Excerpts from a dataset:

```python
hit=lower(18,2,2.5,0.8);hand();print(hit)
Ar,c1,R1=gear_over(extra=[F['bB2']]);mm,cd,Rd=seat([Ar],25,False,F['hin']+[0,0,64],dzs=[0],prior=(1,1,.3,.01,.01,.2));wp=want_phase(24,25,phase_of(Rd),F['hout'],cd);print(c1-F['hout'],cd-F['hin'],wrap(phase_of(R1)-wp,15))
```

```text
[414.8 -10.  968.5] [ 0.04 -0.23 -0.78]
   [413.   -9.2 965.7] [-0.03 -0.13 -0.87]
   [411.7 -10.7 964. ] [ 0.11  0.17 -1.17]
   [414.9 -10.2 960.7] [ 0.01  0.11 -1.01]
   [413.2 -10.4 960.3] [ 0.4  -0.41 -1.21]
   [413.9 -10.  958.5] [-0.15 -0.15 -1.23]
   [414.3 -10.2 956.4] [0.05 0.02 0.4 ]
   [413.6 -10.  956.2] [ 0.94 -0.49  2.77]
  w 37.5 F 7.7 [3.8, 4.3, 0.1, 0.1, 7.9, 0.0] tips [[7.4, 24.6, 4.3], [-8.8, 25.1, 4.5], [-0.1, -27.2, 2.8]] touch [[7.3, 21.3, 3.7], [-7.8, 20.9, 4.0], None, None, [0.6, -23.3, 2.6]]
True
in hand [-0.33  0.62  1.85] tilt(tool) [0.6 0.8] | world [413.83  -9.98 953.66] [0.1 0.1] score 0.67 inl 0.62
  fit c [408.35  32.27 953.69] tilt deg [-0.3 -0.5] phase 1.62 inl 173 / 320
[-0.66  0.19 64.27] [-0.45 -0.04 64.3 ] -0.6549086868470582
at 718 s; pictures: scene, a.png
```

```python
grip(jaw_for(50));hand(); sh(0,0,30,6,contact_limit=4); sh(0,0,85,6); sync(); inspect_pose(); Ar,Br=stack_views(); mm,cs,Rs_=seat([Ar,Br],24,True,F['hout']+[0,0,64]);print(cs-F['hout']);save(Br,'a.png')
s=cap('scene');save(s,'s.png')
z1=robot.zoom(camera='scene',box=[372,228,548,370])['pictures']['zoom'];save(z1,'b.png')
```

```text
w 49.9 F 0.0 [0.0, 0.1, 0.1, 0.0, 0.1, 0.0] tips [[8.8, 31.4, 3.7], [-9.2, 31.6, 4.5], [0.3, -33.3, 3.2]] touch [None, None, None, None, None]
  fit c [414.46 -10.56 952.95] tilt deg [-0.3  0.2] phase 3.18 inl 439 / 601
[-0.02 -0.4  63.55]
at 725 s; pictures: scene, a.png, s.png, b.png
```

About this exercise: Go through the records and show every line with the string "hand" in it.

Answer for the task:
hit=lower(18,2,2.5,0.8);hand();print(hit)
in hand [-0.33  0.62  1.85] tilt(tool) [0.6 0.8] | world [413.83  -9.98 953.66] [0.1 0.1] score 0.67 inl 0.62
grip(jaw_for(50));hand(); sh(0,0,30,6,contact_limit=4); sh(0,0,85,6); sync(); inspect_pose(); Ar,Br=stack_views(); mm,cs,Rs_=seat([Ar,Br],24,True,F['hout']+[0,0,64]);print(cs-F['hout']);save(Br,'a.png')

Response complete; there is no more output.